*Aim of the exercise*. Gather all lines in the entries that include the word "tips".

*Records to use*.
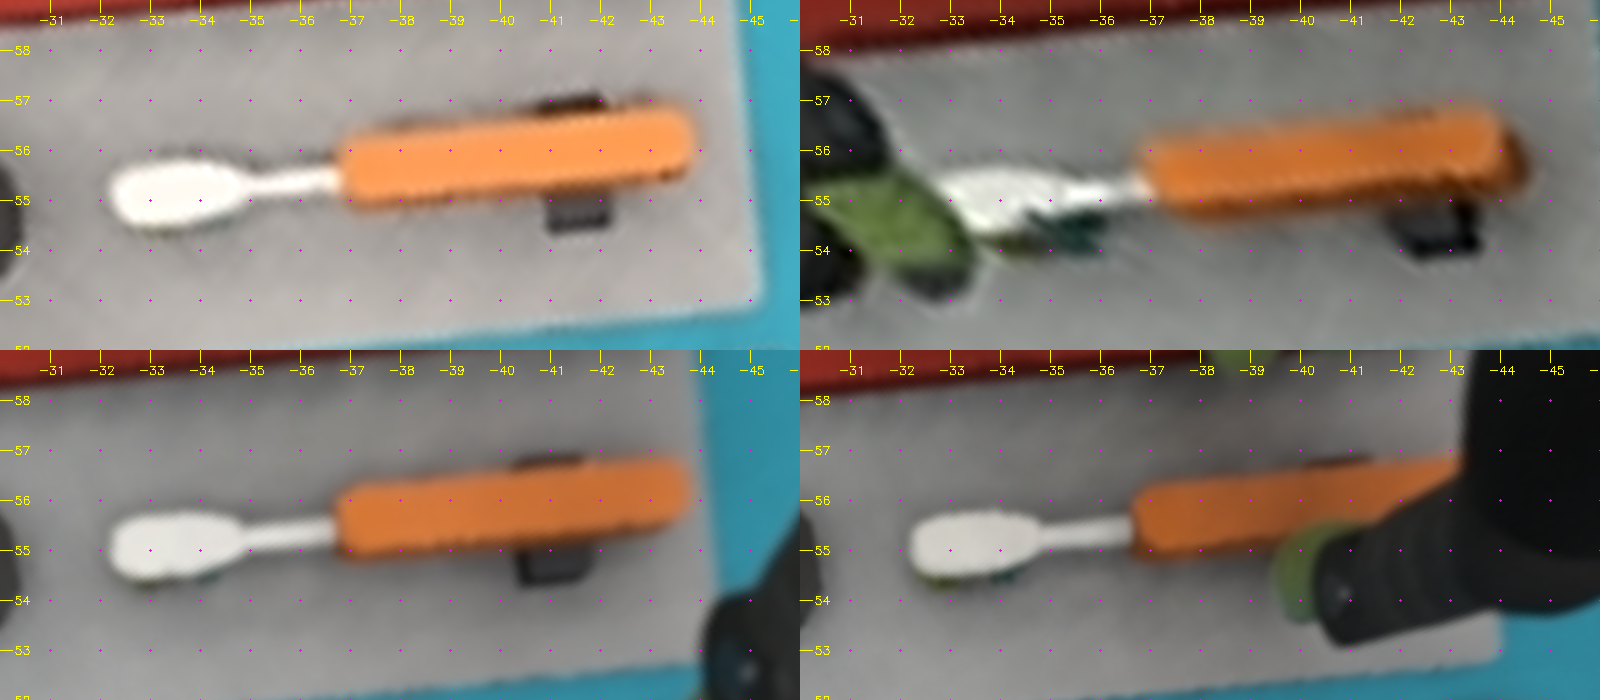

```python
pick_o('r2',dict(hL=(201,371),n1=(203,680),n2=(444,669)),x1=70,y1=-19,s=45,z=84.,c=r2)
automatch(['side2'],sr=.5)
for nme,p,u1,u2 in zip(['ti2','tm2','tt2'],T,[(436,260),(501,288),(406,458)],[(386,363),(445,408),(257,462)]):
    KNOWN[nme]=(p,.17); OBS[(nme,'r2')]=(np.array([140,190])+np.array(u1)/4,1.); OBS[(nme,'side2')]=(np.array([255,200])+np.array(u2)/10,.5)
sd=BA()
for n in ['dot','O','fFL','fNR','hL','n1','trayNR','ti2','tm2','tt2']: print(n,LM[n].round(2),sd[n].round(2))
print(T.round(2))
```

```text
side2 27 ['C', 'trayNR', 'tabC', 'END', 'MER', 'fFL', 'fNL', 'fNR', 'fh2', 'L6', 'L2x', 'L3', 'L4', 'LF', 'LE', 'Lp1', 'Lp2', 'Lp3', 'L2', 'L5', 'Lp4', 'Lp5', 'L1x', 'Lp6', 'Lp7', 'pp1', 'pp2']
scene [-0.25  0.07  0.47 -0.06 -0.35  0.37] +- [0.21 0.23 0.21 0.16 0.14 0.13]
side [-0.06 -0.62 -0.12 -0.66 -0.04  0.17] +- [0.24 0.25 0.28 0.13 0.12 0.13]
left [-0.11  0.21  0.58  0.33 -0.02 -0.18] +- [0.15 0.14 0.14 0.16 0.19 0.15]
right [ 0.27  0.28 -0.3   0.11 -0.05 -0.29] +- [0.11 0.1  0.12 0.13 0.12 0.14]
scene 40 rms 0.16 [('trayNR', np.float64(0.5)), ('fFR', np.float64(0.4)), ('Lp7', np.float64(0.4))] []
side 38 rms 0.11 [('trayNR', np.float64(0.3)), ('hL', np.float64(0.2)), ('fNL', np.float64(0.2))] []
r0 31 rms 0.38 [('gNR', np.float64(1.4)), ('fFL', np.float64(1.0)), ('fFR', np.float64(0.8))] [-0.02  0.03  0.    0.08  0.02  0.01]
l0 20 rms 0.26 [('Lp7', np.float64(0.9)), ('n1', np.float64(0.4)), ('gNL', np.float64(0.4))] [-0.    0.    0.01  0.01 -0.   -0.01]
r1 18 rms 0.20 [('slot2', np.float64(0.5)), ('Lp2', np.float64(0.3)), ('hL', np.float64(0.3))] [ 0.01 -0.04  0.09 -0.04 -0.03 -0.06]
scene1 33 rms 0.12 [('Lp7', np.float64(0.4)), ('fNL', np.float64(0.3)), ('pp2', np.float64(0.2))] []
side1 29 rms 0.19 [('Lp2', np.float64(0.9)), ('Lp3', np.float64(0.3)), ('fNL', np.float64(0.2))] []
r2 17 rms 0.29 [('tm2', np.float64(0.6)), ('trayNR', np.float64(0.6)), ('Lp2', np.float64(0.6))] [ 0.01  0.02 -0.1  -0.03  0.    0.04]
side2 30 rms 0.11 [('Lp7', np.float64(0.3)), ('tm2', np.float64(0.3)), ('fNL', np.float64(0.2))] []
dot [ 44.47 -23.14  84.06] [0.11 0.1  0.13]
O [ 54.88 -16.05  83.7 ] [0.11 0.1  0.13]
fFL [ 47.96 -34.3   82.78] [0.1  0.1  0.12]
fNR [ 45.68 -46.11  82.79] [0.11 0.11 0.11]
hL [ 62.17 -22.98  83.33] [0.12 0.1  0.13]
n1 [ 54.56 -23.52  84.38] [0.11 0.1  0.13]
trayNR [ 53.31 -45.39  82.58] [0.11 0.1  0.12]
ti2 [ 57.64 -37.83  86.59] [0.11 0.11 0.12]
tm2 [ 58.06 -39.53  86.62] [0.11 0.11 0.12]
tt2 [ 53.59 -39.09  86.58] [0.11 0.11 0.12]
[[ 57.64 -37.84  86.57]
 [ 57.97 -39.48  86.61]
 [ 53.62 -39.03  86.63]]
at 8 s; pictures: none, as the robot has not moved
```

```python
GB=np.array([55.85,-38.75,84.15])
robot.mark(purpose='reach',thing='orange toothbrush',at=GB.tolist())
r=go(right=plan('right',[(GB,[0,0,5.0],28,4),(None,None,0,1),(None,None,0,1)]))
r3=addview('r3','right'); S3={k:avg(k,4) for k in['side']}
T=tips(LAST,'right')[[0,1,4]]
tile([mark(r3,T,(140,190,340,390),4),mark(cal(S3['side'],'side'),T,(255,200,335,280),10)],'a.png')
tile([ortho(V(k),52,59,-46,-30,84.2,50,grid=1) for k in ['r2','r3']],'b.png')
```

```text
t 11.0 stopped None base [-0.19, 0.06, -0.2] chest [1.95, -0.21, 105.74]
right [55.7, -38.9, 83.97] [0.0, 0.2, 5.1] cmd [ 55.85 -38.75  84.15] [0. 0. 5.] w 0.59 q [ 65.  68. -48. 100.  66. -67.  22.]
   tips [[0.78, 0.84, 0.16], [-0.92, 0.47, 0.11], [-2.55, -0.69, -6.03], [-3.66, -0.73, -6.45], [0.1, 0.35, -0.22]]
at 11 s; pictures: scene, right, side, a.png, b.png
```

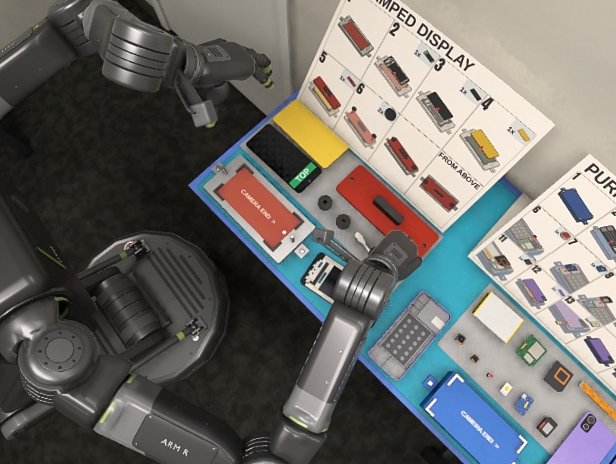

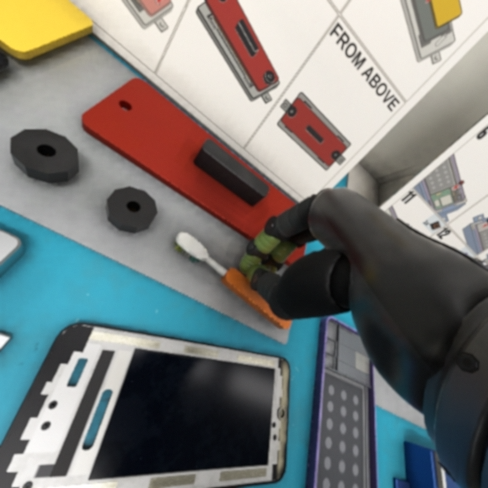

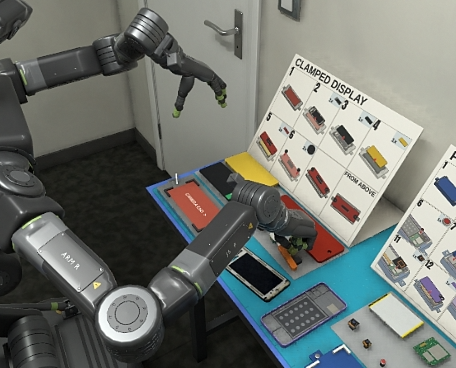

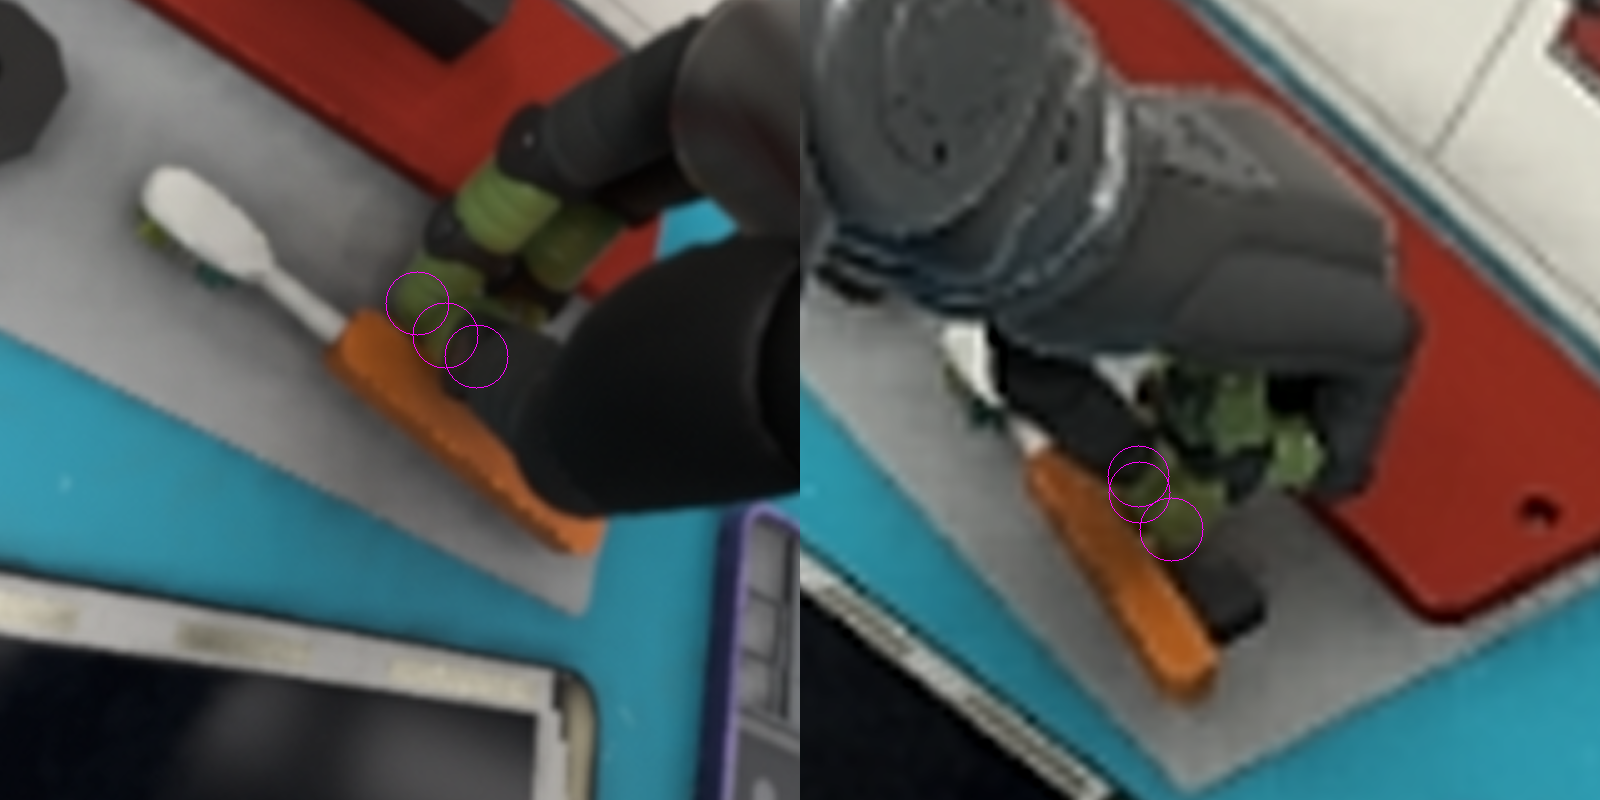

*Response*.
T=tips(LAST,'right')[[0,1,4]]
   tips [[0.78, 0.84, 0.16], [-0.92, 0.47, 0.11], [-2.55, -0.69, -6.03], [-3.66, -0.73, -6.45], [0.1, 0.35, -0.22]]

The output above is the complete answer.